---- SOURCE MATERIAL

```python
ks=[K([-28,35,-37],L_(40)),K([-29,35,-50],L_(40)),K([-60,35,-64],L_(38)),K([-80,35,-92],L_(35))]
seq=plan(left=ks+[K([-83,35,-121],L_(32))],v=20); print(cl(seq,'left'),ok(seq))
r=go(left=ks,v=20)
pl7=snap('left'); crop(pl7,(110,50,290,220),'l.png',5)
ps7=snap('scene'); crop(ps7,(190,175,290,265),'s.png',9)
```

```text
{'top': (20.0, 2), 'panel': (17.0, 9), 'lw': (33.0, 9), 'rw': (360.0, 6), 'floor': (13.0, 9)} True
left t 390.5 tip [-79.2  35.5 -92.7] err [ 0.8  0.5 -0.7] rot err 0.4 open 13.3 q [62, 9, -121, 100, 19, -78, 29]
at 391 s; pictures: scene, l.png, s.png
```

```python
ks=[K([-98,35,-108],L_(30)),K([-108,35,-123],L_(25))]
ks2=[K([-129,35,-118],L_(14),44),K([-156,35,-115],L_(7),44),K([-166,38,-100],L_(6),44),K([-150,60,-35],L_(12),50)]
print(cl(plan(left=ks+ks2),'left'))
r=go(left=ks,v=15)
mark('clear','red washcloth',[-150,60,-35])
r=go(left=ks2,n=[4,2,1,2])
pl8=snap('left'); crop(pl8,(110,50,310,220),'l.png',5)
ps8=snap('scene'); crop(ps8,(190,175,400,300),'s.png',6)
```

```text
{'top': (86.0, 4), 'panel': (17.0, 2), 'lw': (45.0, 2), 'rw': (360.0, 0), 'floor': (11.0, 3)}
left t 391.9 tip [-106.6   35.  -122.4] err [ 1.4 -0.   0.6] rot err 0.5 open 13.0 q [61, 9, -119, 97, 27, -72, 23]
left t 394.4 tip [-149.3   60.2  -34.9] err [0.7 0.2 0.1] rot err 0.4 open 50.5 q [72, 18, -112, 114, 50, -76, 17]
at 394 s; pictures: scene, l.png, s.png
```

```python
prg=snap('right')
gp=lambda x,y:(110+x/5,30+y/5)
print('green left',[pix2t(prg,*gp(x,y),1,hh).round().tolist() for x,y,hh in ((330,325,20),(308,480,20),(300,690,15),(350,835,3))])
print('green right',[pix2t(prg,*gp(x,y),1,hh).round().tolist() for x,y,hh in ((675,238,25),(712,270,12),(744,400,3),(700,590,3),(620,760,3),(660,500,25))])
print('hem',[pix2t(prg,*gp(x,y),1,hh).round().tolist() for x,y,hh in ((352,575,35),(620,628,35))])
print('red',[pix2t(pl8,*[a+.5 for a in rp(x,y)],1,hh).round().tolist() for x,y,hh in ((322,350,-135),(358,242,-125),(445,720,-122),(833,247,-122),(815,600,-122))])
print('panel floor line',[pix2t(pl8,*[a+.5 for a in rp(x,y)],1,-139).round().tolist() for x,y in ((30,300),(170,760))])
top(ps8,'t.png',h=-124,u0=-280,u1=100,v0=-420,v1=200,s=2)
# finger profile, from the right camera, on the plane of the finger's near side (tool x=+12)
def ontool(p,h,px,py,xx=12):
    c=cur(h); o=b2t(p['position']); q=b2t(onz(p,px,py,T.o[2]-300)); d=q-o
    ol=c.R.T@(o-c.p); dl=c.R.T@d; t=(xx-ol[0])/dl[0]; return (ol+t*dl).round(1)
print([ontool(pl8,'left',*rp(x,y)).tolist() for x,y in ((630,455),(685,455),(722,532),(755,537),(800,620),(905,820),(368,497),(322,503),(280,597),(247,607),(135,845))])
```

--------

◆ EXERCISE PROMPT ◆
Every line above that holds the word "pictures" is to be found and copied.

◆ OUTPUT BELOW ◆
at 391 s; pictures: scene, l.png, s.png
at 394 s; pictures: scene, l.png, s.png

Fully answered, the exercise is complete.